Шрифт:
Интервал:
Закладка:
От этого звука я замерла у ворот, а мои волосы приподнялись и встали дыбом, я прямо чувствую.
«Тынь, тынь, тынь».
Что это? Это не Дороти с дедушкой, потому что их машины нет возле дома. Я уже сто лет ищу их повсюду и думаю – какой ужас! – что будет, если они тоже попадут в аварию, как мама. Придется мне есть траву, а потом я умру от голода. А потом стану привидением и буду вечно бродить по этому дому.
Оставаться одной очень страшно, особенно когда раздаются какие-то звуки, а ты не понимаешь, что это – а это, может быть, всего-навсего птичка или там зверек какой-нибудь мелкий. Стараясь не шуметь, я крадусь в ту сторону, откуда раздается этот звук, и, прячась за кустами, выглядываю между стволами.
И тут мои волосы ложатся на свое место, потому что это дедушка. Он закатал рукава рубашки и прибивает металлический замок к двери дома, от этого и звук. Он похрюкивает за работой – так часто старики делают – и бормочет что-то себе под нос. От радости, что он нашелся, я хочу выскочить и крикнуть «Привет!», чтобы сделать ему сюрприз. Но потом я спохватываюсь. Ведь я решила наблюдать за ним, а наблюдать лучше всего, когда он не знает, что за ним наблюдают, и поэтому перестает притворяться.

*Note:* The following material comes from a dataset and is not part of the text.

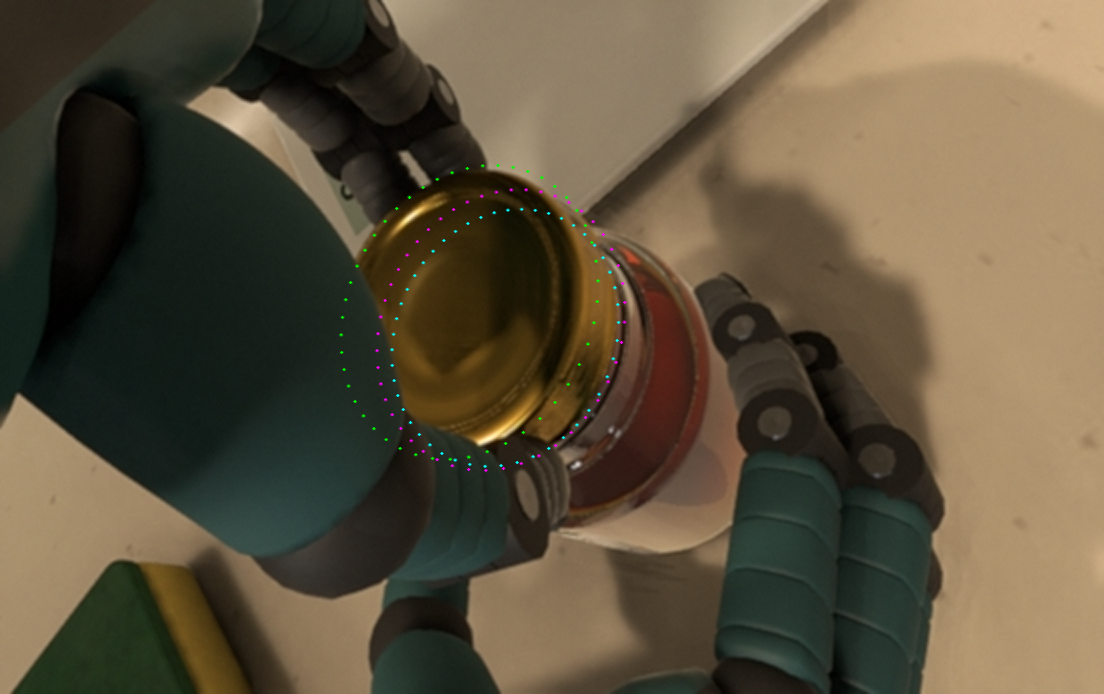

Я пригибаюсь пониже и слежу за ним, пока в ногах у меня не начинает колоть как иголками. И все же я очень довольна, потому что он запевает странную такую песенку, из нее мне многое становится ясно. Вот какая это песня:
«Тынь, тынь, тынь», – постукивает он молотком и напевает. У него красивый голос, правда, очень красивый, но слова… Я представляю себе людей, которые купаются в крови ягненка, и кровь затекает им в глаза и попадает в нос, и как от них пахнет кровью, и какие они липкие…
Я, наверное, пошевелилась, потому что дедушка перестает стучать, и рука с молотком замирает у него над головой.
– Кармел? – Он оборачивается, и его глаза в круглых очках сразу находят кусты. – Это ты?
Рука у него по-прежнему наверху.
Я затаилась и не отвечаю.
– Кармел, я знаю, что это ты. Я вижу твое красное пальто.
Я вспоминаю, что собиралась сделать, выскакиваю из кустов и бросаюсь к нему с раскрытыми руками.
– Та-дам! Сюрприз! – кричу я, чтобы он подумал, что я просто дурачусь.
– Дитя мое, подглядывать за людьми очень некрасиво. Так поступают крайне непорядочные люди.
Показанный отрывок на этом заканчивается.